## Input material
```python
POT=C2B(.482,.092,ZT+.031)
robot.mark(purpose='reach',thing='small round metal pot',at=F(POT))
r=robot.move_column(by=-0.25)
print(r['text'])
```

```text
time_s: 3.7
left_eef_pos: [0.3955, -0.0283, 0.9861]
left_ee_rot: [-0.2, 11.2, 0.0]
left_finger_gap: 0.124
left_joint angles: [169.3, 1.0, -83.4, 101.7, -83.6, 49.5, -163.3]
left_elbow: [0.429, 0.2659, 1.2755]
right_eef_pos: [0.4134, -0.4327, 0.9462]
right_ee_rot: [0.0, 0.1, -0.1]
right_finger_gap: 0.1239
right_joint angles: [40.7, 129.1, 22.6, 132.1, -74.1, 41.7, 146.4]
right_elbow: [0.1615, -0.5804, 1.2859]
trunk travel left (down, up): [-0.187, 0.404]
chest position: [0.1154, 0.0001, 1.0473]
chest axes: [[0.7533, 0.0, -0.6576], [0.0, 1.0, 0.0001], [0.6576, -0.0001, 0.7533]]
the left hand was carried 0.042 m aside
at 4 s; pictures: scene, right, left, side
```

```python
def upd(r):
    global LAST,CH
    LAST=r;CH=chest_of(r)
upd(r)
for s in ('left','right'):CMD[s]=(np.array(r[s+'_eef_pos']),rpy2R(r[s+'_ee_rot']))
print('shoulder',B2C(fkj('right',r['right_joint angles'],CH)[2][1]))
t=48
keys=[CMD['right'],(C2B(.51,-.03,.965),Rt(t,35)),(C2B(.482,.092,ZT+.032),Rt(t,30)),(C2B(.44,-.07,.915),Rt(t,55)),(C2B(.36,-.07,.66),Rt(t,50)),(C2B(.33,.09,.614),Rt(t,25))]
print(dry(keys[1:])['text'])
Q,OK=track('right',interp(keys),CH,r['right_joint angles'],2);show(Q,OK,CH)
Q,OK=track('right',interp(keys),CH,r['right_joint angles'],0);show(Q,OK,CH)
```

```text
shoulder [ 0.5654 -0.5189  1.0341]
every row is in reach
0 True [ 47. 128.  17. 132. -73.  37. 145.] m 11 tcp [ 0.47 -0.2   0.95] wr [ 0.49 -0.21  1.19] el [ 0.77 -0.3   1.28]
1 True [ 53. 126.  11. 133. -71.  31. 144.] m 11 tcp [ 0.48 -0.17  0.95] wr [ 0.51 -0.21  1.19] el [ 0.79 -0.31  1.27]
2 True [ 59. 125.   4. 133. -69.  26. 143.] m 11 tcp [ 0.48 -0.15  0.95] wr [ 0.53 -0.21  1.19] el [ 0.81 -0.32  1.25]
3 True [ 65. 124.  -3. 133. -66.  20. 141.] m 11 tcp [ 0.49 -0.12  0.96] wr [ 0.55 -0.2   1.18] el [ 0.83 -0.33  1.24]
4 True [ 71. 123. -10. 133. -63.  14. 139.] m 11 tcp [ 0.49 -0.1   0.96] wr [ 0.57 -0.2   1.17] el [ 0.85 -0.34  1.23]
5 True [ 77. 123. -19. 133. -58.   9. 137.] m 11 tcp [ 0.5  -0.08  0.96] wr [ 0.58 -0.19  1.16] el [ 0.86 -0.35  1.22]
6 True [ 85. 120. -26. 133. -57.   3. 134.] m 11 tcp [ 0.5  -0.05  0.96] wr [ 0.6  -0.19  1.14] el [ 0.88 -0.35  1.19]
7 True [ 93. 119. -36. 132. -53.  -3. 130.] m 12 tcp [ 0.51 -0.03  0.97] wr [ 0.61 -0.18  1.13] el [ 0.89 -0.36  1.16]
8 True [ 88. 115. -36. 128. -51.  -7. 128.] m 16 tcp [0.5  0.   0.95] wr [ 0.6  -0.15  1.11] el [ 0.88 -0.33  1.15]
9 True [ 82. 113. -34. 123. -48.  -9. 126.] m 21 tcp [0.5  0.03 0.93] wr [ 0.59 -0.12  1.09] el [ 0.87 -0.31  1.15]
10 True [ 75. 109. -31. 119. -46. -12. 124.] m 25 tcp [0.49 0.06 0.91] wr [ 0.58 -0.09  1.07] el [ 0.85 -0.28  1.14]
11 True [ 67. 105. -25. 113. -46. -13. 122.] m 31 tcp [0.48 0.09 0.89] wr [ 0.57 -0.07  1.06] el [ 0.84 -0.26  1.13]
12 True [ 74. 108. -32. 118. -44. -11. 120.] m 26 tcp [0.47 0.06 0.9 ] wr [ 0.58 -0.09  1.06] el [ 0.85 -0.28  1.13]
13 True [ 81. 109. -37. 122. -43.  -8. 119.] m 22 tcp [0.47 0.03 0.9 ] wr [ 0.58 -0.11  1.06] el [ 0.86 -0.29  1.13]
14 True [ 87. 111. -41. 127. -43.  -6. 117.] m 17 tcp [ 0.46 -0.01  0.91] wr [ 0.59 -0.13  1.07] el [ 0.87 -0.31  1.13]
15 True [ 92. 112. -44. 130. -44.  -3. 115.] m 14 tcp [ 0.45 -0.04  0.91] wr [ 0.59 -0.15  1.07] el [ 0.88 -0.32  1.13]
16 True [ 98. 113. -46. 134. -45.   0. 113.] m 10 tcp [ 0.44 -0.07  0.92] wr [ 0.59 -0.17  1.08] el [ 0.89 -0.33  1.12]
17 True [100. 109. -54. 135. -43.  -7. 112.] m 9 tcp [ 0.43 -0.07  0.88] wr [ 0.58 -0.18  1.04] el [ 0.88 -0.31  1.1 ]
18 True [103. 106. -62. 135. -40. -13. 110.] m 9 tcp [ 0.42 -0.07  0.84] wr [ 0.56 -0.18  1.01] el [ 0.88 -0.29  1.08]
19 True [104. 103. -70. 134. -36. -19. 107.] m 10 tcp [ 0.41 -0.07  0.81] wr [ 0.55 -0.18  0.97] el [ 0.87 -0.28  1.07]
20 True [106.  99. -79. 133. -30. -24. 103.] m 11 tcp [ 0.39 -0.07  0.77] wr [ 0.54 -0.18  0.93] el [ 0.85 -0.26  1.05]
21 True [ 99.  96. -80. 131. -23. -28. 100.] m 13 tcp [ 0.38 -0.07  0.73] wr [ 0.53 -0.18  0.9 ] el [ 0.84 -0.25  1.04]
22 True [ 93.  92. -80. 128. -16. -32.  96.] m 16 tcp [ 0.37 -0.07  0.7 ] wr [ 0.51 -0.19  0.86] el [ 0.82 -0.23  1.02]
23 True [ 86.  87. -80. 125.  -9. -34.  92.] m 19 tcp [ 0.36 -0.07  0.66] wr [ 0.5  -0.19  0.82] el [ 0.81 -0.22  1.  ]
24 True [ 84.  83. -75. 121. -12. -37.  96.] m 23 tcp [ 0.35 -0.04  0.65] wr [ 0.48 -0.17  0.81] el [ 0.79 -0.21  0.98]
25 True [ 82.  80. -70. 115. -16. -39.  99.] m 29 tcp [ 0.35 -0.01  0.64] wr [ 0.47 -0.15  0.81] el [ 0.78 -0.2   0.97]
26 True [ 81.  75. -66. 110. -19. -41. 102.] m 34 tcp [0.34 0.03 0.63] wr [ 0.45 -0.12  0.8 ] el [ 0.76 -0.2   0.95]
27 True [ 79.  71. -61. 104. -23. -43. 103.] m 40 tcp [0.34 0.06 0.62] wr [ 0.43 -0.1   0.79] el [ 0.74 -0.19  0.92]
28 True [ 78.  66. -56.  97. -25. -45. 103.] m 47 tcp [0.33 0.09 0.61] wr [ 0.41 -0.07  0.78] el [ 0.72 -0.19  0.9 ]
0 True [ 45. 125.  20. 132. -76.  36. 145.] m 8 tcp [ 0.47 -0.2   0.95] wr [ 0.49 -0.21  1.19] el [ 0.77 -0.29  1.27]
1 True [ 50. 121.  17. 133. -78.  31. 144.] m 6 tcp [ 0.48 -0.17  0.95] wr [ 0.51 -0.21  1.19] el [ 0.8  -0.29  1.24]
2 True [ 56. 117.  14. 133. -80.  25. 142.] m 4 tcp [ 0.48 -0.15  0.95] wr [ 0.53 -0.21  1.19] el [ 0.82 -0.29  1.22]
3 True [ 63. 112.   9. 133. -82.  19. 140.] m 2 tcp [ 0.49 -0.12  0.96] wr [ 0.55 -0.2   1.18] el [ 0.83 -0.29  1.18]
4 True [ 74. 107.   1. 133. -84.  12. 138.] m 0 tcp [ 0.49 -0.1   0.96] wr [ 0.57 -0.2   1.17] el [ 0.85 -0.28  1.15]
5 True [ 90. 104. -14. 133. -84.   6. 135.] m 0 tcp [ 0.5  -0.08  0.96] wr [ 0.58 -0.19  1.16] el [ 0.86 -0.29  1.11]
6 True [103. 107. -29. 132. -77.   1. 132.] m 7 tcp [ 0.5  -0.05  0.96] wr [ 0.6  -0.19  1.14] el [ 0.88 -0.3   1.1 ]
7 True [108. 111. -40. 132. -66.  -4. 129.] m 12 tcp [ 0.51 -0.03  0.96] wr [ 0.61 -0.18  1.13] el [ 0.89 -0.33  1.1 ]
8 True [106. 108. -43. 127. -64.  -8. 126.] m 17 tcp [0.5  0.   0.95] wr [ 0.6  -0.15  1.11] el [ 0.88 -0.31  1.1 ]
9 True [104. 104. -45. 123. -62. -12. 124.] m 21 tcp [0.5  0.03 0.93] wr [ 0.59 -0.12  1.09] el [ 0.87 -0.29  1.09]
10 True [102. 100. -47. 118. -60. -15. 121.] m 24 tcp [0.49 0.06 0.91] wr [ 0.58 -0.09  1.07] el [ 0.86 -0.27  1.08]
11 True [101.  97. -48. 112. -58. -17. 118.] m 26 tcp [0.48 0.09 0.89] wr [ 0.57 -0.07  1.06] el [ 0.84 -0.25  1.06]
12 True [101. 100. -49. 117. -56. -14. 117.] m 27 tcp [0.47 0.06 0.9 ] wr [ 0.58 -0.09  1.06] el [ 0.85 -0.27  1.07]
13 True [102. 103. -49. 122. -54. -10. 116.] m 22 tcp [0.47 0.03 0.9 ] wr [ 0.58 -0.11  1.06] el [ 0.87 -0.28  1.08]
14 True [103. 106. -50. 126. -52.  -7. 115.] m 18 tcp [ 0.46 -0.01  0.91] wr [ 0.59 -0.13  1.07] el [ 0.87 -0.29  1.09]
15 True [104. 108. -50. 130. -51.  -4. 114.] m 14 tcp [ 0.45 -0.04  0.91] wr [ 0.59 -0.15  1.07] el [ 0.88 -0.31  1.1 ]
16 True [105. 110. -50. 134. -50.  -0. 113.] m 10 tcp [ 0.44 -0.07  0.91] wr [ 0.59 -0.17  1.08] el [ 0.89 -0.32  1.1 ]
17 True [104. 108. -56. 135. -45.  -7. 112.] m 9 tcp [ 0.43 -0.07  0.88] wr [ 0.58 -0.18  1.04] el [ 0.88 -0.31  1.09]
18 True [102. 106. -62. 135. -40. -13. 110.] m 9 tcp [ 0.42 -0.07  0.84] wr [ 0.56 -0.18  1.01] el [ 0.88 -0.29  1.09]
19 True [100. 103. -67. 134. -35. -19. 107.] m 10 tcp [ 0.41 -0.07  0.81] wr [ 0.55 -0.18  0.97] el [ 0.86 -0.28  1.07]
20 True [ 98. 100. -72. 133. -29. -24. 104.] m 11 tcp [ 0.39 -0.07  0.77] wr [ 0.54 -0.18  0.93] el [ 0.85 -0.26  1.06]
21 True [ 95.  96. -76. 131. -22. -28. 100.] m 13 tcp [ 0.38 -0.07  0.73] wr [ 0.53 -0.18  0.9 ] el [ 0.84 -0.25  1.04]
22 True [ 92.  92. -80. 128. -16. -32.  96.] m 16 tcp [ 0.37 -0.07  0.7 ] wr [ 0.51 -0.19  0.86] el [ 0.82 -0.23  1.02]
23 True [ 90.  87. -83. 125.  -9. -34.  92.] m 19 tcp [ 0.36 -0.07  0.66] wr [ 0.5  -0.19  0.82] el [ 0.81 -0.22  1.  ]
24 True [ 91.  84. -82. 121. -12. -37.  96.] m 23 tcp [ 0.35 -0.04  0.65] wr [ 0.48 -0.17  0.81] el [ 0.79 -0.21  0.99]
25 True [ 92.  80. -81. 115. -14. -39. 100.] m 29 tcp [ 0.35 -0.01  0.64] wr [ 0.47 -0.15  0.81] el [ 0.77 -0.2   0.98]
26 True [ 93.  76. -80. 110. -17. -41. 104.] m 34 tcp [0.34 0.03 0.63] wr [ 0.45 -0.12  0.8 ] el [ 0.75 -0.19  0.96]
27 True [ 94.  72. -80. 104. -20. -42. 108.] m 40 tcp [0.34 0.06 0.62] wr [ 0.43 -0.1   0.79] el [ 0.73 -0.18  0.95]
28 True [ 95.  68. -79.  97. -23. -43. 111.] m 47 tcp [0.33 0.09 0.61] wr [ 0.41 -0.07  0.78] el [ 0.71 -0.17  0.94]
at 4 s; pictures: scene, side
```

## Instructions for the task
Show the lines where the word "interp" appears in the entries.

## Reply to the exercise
Q,OK=track('right',interp(keys),CH,r['right_joint angles'],2);show(Q,OK,CH)
Q,OK=track('right',interp(keys),CH,r['right_joint angles'],0);show(Q,OK,CH)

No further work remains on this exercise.